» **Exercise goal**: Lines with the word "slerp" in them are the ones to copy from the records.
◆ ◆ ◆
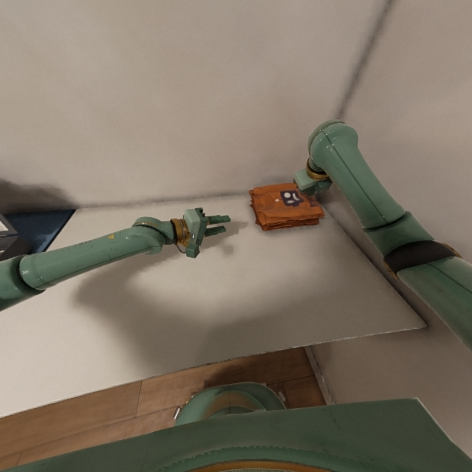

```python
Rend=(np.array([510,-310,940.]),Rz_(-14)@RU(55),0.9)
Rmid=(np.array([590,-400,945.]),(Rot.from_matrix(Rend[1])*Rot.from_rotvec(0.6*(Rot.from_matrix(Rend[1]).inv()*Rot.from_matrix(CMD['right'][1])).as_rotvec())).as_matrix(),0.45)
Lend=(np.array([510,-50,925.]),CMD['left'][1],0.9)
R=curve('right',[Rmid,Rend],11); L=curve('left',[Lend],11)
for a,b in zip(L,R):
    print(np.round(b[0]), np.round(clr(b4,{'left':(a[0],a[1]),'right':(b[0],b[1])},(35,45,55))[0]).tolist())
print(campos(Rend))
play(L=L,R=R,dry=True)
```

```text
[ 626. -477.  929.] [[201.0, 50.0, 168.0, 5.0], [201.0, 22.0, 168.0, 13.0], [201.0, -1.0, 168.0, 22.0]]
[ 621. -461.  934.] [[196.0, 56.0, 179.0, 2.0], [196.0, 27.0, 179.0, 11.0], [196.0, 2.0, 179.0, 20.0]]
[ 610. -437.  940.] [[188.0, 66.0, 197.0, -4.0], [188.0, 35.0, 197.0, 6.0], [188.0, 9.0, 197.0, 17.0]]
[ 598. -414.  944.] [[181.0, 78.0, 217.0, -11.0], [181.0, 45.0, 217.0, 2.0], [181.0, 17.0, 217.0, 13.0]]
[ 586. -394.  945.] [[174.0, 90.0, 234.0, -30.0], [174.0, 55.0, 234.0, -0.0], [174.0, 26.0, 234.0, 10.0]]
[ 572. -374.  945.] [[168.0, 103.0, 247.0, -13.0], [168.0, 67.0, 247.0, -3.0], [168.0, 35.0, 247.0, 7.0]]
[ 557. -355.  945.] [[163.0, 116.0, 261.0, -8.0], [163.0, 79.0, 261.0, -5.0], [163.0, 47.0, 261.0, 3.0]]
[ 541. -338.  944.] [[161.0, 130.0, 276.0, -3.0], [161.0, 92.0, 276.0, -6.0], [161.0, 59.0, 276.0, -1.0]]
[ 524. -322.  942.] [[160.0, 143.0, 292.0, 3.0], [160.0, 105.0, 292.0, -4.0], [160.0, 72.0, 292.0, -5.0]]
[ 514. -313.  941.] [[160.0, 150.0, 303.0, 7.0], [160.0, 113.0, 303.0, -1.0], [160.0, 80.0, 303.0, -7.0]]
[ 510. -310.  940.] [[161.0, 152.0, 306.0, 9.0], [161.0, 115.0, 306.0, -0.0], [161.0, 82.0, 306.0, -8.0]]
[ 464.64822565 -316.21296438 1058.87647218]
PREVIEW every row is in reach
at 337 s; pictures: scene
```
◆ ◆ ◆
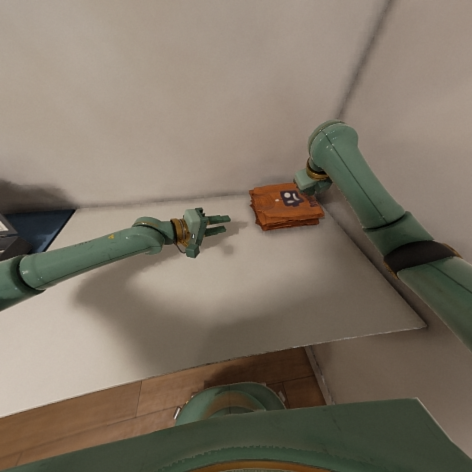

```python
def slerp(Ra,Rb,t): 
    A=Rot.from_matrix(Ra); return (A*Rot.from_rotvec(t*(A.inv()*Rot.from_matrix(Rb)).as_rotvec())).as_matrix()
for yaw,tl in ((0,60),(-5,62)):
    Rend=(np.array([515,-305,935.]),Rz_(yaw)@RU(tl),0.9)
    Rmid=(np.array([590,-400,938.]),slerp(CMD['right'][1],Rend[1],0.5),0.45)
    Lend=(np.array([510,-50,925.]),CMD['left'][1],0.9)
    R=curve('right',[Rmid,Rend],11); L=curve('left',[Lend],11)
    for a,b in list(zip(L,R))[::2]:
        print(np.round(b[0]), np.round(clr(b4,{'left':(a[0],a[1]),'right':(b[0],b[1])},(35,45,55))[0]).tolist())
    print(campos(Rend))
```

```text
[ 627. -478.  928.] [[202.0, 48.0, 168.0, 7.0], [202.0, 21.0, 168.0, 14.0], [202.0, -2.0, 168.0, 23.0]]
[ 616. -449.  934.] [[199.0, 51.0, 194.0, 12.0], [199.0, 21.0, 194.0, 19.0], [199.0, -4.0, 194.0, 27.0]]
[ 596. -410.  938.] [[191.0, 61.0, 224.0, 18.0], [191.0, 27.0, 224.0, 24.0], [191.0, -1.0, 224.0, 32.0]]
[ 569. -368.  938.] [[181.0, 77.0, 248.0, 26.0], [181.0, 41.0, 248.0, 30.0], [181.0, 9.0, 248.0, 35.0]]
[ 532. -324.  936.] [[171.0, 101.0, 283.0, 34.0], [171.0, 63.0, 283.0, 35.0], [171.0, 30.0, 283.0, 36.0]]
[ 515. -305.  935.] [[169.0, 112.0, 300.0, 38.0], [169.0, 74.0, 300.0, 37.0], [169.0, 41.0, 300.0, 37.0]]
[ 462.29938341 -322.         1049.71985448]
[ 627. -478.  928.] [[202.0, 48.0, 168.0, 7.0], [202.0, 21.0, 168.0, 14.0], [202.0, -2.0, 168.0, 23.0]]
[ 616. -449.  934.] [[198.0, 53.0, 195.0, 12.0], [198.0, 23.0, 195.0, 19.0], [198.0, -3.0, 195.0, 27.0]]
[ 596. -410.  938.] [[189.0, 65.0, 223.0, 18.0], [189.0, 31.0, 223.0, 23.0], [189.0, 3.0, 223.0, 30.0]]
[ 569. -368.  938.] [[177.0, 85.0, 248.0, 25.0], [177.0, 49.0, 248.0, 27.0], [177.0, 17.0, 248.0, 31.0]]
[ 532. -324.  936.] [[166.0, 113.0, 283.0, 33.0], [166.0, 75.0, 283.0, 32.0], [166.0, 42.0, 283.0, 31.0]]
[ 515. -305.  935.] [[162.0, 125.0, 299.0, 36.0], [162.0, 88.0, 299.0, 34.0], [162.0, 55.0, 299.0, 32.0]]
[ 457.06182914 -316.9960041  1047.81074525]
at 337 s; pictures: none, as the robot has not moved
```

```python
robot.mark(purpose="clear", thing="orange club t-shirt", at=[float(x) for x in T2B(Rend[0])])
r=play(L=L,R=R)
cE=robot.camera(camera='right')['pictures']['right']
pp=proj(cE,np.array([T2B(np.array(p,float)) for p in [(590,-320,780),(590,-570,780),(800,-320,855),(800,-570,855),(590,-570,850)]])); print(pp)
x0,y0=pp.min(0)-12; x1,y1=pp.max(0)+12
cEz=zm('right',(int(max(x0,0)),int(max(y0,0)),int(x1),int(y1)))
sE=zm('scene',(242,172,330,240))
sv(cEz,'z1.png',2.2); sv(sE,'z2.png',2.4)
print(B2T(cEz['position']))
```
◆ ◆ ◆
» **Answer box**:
def slerp(Ra,Rb,t): 
    Rmid=(np.array([590,-400,938.]),slerp(CMD['right'][1],Rend[1],0.5),0.45)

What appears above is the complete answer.